O animal tinha as plumas, o tamanho e a delicadeza de um beija-flor, mas com algumas diferenças cruciais: um bico cheio de dentes e um par de penas enormes na cauda, por exemplo.
Trata-se da mais antiga ave do Brasil, cujos restos fósseis de 115 milhões de anos foram descobertos no interior do Ceará.
Já havia indicações de que aves, ou talvez dinossauros emplumados, tinham vivido na área da atual chapada do Araripe, porque penas isoladas haviam sido achadas antes nas rochas da região.
O novo fóssil, porém, deve trazer dados muito mais precisos sobre a evolução das aves, porque o animal inteiro está preservado, com esqueleto articulado, tecidos moles (como tendões), penas e até pigmentos.
A descoberta do fóssil da ave está descrita em artigo na revista científica "Nature Communications".
Assina o trabalho um grupo de paleontólogos brasileiros e argentinos liderados por Ismar Carvalho, da UFRJ (Universidade Federal do Rio de Janeiro), e Fernando Novas, do Museu Argentino de História Natural.
Editoria de Arte/Folhapress | ||
Por enquanto, explica Carvalho, a equipe preferiu não dar um nome científico formal ao fóssil.
"Ele parecia muito novo e peculiar, mas a gente queria, antes de mais nada, que a descoberta circulasse numa revista científica muito lida para ter certeza que ninguém tinha achado nada parecido em outro lugar do mundo, já que são animais que conseguiam se dispersar por longas distâncias", diz.
Outro ponto que estimulou essa cautela é o fato de que o bicho provavelmente é um exemplar jovem, a julgar pelos olhos enormes e pelos ossos não fundidos (ainda em fase de crescimento, portanto). Como a anatomia muda conforme o animal chega à idade adulta, isso atrapalha a identificação da espécie.
"De qualquer modo, as primeiras reações que estamos tendo ao trabalho fortalecem a ideia de que se trata mesmo de um novo gênero de ave", diz o pesquisador da UFRJ.
Por enquanto, o certo é que o animal pertence ao grupo dos Enantiornithes, aves primitivas caracterizadas, na maioria dos casos, pela presença de dentes, os quais denunciam sua origem de "filhas" dos dinossauros carnívoros.
Os Enantiornithes, porém, não deixaram descendentes vivos hoje –as aves modernas derivam de outro grupo, os Euornithes.
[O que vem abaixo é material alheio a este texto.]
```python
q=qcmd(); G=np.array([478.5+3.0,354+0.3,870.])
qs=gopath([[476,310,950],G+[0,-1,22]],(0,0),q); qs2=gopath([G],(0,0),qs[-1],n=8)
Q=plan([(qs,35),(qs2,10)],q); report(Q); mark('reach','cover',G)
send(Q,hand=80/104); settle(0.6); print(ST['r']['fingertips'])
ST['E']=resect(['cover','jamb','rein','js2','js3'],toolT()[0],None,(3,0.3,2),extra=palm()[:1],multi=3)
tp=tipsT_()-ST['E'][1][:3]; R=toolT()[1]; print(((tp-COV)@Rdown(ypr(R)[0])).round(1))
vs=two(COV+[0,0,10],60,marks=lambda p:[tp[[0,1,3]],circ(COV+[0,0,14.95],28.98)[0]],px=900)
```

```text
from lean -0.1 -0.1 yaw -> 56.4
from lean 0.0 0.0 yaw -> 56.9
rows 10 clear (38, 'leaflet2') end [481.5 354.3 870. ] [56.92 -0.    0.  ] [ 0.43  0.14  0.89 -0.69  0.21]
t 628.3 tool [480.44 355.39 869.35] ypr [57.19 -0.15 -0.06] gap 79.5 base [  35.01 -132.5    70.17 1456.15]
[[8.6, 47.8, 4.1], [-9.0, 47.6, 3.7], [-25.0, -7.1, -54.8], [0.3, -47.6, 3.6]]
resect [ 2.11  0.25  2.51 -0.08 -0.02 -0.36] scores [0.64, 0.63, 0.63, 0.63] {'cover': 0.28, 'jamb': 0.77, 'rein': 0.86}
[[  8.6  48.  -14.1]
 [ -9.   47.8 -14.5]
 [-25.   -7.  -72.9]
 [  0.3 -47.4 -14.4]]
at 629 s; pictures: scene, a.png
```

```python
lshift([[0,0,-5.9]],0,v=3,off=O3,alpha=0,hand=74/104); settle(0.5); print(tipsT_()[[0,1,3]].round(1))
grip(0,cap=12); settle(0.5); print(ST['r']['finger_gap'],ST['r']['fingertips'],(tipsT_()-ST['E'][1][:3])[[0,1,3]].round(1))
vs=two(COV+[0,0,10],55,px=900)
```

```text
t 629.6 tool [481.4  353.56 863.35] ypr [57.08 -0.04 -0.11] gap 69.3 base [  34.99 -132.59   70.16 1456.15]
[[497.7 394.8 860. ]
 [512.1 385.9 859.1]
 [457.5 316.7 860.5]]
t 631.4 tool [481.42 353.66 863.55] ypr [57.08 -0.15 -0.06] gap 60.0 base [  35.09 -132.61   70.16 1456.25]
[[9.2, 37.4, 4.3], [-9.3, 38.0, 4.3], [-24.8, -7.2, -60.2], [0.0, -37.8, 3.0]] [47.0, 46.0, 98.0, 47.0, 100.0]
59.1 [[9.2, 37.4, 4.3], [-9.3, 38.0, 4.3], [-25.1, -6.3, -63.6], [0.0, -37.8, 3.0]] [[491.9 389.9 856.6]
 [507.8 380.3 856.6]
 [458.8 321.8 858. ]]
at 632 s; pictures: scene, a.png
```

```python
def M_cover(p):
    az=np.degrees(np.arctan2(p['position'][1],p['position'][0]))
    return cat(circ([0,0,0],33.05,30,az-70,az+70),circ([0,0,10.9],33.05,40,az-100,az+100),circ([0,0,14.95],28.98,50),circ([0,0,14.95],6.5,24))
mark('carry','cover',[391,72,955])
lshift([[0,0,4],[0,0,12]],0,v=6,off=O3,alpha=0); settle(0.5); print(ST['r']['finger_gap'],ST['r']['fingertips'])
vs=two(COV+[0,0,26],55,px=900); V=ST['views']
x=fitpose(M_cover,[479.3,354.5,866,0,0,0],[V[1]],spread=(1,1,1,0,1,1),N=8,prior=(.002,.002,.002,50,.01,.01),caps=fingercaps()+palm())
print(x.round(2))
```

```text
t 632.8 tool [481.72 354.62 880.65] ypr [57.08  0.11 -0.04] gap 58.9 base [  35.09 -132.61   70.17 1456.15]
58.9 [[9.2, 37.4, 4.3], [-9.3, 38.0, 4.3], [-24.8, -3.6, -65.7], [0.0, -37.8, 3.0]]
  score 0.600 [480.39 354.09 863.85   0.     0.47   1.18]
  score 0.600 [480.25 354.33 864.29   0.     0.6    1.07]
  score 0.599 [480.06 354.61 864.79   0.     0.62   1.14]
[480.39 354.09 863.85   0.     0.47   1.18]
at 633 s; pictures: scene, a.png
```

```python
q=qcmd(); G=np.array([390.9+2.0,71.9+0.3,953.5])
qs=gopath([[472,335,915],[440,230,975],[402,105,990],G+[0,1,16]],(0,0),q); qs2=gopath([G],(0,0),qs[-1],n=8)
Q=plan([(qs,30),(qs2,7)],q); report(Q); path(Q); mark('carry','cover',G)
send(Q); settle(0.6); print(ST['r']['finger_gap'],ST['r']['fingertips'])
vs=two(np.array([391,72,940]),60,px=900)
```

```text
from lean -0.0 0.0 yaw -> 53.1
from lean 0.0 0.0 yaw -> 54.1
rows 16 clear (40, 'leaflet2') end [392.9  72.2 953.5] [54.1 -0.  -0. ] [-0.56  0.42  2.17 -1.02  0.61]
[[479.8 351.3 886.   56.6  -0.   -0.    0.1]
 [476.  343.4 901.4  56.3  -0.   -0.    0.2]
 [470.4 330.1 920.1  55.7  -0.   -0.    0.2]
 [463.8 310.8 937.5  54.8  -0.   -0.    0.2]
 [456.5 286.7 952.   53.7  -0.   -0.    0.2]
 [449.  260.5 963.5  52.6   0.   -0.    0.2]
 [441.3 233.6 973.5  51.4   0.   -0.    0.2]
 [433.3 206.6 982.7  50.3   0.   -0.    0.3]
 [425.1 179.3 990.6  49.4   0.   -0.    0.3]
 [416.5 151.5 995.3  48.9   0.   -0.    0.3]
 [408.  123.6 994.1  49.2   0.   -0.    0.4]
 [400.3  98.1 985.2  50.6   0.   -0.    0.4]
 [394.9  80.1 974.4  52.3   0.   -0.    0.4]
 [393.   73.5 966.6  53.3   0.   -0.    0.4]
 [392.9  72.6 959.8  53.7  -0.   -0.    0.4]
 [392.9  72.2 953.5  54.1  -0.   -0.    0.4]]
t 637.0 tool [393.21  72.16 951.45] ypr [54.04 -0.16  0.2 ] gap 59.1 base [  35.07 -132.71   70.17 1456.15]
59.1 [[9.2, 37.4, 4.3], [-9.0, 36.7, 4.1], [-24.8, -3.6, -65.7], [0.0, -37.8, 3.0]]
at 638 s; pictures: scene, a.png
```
Editoria de Arte/Folhapress |
NEGÓCIO DA CHINA
Pode-se dizer que a descoberta é um negócio da China –afinal de contas, espécimes tão bem preservados de aves primitivas só costumam aparecer em camadas geológicas do território chinês.
Carvalho, porém, argumenta que o exemplar nacional até supera seus rivais orientais em certos aspectos.
"O material chinês realmente costuma ser muito bonito, mas em geral os fósseis de lá estão bastante achatados, praticamente bidimensionais. Já o espécime do Araripe preservou muito bem a estrutura tridimensional das penas", afirma.
A chapada nordestina é rica em outros fósseis de preservação espetacular, em especial os de pterossauros (répteis voadores), mas essa é a primeira ave do lugar, e a mais completa de todo o supercontinente Gondwana (que reunia América do Sul, Índia, África e Antártida) na era dos dinossauros.
A fragilidade do esqueleto das aves talvez explique essa dificuldade de encontrar seus fósseis.
Editoria de Arte/Folhapress | ||
A presença de resquícios de pigmento nas longas penas da cauda, junto com o fato de que elas não parecem ter função aerodinâmica, sugere que elas podem ter servido como sinalizadores visuais –seja para que os pais reconhecessem seus filhotes, seja para exibições durante a fase de acasalamento, diz Fernando Novas.
Embora o novo fóssil cearense seja um filhote, sua plumagem é equivalente à de uma ave adulta moderna, sem a penugem "fofinha" típica de muitas aves bebês modernas, o que indicaria que esse padrão de desenvolvimento das penas não existia entre os Enantiornithes.